Now she began to run towards the stairs, hardly knowing where she was going, except that she was not going to the boats. As she ran out from the castle gates—which were still open, to her astonishment—and crossed the moat, she realized that the raiding party was within one hundred yards of her, hidden only by the buildings of the market square on the far side. If she tried to cross back over the moat and make her way along the curtain wall to the uncertain safety of the loch shore, they would surely see her even before she got around the angle towards the water. Perhaps if she went quickly across the market square she would be able to get through their disorganized advance and lose herself among the buildings. Barely even considering what she did, she began to walk quickly along the side of the square, trying to stay as close to the rough stone warehouse buildings as she could, hoping beyond hope to escape notice. As she did, though, her attention was arrested by what was happening in the middle of the square, for the Highlander was still in the pillory, although another man in an identical plaid was about to put an end to his captivity, wielding a woodsman’s axe that he brought down upon the locked fastening of the pillory.

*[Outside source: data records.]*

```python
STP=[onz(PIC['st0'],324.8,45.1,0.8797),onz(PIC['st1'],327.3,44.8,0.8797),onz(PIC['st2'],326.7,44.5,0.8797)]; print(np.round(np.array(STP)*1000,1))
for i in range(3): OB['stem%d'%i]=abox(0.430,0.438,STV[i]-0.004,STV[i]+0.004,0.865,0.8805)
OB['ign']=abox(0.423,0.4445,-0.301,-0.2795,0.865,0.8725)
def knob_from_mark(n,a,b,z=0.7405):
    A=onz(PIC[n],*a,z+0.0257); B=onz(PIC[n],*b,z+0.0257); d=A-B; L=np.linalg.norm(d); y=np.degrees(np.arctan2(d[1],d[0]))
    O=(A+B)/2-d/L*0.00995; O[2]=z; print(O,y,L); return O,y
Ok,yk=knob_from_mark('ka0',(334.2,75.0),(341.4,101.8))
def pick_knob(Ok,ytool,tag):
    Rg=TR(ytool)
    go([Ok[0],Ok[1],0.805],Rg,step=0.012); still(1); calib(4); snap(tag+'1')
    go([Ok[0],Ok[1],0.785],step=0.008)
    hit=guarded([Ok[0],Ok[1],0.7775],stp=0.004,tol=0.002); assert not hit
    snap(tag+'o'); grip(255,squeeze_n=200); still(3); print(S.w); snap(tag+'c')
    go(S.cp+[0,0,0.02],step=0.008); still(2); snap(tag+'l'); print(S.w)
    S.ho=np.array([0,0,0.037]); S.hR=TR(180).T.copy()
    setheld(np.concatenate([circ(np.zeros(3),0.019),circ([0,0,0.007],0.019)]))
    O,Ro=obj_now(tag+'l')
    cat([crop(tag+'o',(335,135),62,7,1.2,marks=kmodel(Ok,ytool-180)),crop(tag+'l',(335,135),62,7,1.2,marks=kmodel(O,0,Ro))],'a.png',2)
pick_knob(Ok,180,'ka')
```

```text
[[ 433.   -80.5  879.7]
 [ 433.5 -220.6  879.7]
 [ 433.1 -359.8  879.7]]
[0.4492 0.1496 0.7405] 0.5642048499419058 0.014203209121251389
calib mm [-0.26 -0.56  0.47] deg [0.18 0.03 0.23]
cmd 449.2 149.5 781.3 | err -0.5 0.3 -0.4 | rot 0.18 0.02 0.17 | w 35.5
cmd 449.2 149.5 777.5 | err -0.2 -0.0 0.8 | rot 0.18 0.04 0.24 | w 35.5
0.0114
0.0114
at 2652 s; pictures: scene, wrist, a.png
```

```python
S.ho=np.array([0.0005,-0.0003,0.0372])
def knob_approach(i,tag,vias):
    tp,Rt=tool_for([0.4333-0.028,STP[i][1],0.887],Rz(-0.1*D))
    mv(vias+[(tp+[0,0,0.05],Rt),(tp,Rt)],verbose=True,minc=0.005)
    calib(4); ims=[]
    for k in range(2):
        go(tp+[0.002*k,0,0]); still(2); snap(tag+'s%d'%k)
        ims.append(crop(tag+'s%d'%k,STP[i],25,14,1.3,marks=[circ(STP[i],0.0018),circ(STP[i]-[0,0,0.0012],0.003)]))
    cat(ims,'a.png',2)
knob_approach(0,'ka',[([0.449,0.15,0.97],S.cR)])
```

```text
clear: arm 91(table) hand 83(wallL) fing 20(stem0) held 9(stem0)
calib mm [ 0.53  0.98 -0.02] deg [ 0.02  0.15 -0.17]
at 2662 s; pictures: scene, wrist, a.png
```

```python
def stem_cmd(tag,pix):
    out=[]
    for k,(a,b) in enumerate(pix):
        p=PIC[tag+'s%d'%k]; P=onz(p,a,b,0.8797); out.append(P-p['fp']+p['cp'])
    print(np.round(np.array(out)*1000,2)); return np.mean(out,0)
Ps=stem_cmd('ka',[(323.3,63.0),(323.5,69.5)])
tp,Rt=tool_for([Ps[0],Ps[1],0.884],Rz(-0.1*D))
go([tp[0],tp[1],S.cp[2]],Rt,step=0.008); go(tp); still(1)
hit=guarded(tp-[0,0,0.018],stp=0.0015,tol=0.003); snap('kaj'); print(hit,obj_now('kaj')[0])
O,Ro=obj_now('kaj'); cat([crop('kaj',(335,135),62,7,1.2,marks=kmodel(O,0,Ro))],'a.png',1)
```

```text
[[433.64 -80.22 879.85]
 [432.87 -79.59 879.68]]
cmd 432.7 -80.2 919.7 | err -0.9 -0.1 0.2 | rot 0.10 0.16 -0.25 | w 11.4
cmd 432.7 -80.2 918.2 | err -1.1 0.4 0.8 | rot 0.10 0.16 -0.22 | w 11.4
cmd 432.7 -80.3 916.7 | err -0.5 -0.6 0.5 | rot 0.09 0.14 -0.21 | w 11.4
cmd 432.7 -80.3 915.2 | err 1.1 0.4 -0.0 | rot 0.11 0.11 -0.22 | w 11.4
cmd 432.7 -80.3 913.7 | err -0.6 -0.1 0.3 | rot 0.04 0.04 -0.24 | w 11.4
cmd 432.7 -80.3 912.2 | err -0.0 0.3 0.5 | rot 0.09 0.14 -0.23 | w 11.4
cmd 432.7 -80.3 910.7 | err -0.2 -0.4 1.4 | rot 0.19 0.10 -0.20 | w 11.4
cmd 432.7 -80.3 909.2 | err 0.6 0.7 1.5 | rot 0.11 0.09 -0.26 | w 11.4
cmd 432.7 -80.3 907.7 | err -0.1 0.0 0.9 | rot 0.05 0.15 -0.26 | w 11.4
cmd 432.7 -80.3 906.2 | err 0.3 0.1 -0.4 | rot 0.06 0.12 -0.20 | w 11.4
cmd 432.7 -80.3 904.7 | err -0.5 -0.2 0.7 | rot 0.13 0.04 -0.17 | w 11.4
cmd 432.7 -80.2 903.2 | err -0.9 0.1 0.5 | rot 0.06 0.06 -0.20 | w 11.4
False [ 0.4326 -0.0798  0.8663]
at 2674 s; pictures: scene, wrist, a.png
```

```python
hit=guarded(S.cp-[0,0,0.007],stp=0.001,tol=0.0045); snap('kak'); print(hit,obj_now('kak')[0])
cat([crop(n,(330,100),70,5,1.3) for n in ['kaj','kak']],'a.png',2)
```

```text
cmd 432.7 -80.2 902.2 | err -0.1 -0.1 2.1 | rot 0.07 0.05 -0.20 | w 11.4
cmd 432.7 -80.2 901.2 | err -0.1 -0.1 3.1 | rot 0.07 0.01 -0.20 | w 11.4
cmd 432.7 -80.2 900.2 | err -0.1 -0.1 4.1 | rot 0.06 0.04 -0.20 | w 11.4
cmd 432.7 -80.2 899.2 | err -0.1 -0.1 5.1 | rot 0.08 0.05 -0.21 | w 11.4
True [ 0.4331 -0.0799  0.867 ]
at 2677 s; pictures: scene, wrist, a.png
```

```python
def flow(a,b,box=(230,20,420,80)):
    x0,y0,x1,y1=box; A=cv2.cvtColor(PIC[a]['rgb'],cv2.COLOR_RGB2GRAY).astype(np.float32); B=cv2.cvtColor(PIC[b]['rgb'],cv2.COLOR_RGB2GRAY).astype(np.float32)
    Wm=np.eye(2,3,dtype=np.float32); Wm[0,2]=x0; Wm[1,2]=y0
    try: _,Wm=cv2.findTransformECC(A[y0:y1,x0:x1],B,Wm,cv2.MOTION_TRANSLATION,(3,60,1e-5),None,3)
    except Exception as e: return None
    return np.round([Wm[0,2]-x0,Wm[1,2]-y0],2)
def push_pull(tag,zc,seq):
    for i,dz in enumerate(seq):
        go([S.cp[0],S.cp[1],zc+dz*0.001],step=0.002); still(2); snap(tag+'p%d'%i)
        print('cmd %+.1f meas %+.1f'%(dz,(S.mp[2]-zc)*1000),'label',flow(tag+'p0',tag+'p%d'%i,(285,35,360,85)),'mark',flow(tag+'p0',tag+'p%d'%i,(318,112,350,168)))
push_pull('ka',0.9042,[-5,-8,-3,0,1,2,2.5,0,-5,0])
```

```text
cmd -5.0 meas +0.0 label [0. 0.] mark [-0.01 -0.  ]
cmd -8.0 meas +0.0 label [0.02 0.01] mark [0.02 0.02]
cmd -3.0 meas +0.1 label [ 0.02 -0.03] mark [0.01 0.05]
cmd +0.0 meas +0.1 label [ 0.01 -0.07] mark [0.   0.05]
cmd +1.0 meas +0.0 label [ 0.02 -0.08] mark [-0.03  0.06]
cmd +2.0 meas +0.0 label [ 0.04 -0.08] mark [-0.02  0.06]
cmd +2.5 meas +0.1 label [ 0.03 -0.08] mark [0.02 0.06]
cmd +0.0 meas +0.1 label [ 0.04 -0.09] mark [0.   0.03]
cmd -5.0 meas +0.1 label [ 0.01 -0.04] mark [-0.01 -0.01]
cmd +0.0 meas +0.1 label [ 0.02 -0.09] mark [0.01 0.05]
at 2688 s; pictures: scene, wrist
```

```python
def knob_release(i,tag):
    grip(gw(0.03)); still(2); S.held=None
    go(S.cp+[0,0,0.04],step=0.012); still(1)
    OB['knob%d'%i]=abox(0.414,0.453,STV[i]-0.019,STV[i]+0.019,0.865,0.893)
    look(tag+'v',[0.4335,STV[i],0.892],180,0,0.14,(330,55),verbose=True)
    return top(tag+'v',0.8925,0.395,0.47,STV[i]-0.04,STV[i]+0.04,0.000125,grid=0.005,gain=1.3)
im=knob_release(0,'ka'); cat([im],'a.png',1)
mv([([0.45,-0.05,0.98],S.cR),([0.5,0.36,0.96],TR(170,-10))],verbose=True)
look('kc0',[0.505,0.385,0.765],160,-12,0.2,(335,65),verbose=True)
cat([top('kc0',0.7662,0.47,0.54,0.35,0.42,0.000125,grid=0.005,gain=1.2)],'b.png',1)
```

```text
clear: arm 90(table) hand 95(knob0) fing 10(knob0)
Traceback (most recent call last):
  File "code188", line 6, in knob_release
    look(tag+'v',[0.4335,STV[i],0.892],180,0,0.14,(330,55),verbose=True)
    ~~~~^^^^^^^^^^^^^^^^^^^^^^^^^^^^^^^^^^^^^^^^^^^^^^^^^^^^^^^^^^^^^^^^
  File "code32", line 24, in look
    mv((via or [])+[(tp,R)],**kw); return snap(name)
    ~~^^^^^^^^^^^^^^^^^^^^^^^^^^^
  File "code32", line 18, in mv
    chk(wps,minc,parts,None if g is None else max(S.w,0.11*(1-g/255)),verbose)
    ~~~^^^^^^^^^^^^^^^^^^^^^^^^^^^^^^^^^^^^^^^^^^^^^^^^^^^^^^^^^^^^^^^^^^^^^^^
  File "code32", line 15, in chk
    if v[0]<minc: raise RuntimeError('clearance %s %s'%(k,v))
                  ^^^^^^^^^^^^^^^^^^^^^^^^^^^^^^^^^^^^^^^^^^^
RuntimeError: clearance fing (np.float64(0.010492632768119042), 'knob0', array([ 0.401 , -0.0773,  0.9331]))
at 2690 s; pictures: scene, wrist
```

“Go,” said Angus MacGregor. “I can find my own way.”

“Aye, that you can, I wager,” said his kinsman and sped away down a street that ran north towards the Clan Gregor lands.

Elisabeth pressed her back against the wall of one of the small warehouses that lined the square, trying to remain motionless. Why had she stopped? It was the Highlander, she was sure, who had somehow exerted his strange power over her. Whatever it was, though, there was only one thing to do. She willed her feet to begin moving again, and they did, carrying her further.

And she would have escaped the notice of Angus MacGregor entirely, so preoccupied was he with the various actions of stretching and rearrangement of a plaid attendant upon being freed from the stocks, if it had not come to pass that at that moment three MacDonald clansmen entered the square at the corner just where Elizabeth had hoped to exit it and be lost in the town. Their claymores were at their backs, and their dirks were in their hands. The one in front was looking straight at her.

“What is this?” said he. “Surely ‘tis the laird’s daughter.”

“Well, that’s a bit of good luck,” said a second.

“Are we going to miss our sheep for her?” asked the third.

“No,” said the first, “not at all.”

“She is a small bit of a thing,” said the second. “I can take her up and bring her with us. We can have our fun with her later.”

“Or along the way,” said the first, with a malicious chuckle.

During this conversation, Elizabeth had been unable to move a muscle, frozen in place with terror. Now that they began to advance on her, she found some will to turn about and to begin what she knew was a doomed attempt at escape.

To her astonishment, and also at first to her even greater fear, Angus MacGregor was standing behind her, holding the woodsman’s axe with which his kinsman had freed him.